Thanks in advance..!!
Heres the code.
#include<iostream>
using namespace std;
int main()
{
long long int n;
long int q;
int i,a,b,sum_temp=0,flag=0;
char act[10];
cin>>n;
cin>>q;
int array[n],temp[n],temp2[n];
long int sum;
for(i=0;i<n;i++){
cin>>temp[i];
temp2[i]=0;
array[i]=0;
}
while(q>0){
for(i=0;i<3;i++){
cin>>act[i];
}
act[3]='\0';
a=act[1]-'0';
b=act[2]-'0';
if(act[0]=='S'){
if(array[b]==0){
for(i=0;i<=b;i++){
if(i>0){
array[i]=array[i-1]+temp[i];
}else{
array[i]=temp[i];
}
}
}
sum_temp=0;
for(i=a;i<=b && flag==1;i++){
sum_temp=sum_temp+temp2[i];
}
if(a>0){
sum=(array[b]-array[a-1])+sum_temp;
}
else{
sum=array[b]+sum_temp;
}
cout<<sum<<endl;
}
else if(act[0]=='G'){
temp2[a]=b;
flag=1;
}
else if(act[0]=='T'){
temp2[a]=-b;
flag=1;
}
q--;
}
return 0;
}
EDIT:
As per the link you provided, the range of N is 2 ≤ N ≤ 1000000.

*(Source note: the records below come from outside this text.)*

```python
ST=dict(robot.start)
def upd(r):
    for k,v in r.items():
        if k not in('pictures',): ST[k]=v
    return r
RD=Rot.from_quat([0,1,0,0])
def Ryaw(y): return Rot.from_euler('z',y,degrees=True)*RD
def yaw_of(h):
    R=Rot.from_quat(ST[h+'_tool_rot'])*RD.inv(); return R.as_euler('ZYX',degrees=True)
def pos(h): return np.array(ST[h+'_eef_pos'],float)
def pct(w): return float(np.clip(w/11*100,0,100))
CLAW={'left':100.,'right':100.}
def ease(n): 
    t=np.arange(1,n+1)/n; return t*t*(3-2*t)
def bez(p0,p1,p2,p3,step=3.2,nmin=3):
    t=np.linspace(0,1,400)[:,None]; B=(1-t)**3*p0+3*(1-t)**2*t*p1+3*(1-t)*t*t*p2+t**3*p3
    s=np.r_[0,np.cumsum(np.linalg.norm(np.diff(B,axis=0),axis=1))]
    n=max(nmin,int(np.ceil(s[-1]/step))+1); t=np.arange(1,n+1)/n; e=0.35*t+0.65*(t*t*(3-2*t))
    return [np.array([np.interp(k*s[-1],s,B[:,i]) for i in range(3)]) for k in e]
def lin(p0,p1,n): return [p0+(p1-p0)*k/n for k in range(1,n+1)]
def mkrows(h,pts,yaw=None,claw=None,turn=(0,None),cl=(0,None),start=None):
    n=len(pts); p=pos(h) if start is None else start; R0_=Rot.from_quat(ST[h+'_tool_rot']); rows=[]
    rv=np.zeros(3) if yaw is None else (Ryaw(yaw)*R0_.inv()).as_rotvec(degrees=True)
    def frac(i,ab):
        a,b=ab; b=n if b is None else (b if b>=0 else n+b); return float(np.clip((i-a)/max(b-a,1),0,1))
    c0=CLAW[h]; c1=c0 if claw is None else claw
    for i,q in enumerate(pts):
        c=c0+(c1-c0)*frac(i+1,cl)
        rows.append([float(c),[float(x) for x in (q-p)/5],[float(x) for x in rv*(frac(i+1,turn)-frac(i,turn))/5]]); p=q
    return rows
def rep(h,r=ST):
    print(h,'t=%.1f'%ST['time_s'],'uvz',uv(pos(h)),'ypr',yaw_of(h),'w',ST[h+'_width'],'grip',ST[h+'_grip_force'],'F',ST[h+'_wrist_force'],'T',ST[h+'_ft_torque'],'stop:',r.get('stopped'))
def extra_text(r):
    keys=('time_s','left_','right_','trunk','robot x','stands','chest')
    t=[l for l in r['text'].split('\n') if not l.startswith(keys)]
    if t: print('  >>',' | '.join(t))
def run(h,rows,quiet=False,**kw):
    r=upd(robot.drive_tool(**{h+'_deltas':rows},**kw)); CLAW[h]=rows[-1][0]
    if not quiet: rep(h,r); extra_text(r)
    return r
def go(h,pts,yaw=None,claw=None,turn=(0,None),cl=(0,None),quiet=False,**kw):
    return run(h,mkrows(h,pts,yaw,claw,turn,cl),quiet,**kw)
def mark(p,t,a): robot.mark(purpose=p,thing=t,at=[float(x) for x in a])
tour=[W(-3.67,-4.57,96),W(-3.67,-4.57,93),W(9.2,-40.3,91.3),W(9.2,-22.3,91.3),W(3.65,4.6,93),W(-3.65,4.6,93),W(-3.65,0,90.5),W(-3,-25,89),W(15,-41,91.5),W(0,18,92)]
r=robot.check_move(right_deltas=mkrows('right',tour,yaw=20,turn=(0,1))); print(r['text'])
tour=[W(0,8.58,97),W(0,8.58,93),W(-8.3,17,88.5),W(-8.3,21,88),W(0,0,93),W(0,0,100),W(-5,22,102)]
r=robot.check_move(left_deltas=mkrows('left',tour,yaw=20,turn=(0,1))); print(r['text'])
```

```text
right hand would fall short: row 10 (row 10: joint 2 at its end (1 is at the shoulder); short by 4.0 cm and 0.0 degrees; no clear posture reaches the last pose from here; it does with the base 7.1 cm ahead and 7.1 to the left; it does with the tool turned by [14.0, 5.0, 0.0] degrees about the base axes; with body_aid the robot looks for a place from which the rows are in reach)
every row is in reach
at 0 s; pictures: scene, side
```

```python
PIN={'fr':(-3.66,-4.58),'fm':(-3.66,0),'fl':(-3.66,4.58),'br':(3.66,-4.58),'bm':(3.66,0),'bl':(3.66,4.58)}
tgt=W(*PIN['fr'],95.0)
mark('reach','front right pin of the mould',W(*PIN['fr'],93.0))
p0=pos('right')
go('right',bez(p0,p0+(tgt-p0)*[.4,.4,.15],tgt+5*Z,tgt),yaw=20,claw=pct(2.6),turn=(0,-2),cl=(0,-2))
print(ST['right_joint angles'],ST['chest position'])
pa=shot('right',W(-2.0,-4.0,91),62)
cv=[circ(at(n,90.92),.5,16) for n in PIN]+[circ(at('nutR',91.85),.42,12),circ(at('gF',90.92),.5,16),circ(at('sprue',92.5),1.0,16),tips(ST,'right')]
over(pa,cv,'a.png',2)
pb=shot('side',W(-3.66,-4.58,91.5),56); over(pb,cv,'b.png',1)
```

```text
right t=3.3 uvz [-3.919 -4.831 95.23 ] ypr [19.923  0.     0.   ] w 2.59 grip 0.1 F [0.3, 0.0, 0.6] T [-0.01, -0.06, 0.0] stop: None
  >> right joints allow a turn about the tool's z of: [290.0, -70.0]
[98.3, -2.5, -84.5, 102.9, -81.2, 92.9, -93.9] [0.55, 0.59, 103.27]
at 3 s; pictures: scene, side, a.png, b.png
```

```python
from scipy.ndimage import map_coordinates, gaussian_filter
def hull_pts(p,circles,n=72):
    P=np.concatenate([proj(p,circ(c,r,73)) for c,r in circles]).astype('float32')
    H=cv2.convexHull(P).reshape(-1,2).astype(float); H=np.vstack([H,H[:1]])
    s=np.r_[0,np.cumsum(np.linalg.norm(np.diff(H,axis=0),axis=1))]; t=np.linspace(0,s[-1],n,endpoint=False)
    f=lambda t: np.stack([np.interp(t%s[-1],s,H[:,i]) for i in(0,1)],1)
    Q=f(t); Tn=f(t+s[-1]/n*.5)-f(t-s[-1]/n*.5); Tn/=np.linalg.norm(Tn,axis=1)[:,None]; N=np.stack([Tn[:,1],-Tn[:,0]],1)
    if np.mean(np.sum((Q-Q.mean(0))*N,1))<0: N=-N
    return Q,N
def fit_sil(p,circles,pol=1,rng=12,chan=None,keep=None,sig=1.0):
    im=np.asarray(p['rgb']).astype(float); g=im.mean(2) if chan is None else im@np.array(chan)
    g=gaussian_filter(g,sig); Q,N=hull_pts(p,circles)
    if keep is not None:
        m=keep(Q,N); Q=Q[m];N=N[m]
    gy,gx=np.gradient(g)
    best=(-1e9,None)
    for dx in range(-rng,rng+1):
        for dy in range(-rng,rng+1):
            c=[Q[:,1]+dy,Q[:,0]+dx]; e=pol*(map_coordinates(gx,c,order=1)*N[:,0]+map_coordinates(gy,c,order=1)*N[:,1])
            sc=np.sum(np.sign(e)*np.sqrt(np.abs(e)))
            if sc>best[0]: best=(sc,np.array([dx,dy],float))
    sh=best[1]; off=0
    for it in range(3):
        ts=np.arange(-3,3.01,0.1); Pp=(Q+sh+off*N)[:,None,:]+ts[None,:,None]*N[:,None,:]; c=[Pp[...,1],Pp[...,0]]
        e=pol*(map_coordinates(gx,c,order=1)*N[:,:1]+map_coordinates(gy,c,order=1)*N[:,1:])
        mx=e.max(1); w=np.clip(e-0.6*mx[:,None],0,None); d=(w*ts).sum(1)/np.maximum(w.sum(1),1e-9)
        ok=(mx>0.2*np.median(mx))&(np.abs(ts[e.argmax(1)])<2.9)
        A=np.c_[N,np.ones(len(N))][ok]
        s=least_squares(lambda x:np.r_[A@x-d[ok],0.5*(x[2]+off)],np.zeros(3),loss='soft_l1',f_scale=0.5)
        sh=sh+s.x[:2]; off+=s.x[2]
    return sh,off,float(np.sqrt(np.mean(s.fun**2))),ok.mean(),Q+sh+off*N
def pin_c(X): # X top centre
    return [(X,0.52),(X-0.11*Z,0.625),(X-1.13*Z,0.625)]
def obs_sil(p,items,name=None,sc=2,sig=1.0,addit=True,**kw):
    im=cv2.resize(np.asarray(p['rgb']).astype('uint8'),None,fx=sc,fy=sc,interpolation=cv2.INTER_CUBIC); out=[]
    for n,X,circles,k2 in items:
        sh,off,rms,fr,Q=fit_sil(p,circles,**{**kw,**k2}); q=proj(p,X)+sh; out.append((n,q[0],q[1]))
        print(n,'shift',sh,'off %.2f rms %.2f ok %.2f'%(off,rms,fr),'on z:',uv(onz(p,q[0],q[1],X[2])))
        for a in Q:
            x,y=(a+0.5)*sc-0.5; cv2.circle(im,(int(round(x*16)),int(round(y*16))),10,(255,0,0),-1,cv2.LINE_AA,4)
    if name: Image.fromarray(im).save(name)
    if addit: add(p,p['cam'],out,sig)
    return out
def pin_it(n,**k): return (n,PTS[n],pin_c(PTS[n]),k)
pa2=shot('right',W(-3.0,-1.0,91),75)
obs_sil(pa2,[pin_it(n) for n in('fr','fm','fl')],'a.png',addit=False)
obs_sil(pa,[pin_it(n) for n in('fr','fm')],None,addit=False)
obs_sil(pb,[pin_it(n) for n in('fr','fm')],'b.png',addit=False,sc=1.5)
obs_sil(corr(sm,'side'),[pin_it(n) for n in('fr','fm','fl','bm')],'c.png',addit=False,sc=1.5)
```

Hence as suggested by #Retired Ninja, there is a possibility that you may be getting stack overflow.
Solution: Use a vector.
Among other things, this is not valid C++:
cin>>n;
cin>>q;
int array[n],temp[n],temp2[n];
Here n should be a compile time constant. Better is to use
std::vector<int> array( n );
One reason as to why you are getting run-time error is you maybe accessing out of bounds array:
b=act[2]-'0';
if(act[0]=='S'){
if(array[b]==0){
How do you know here that b is less then array size?
I suggest you run it through a debugger.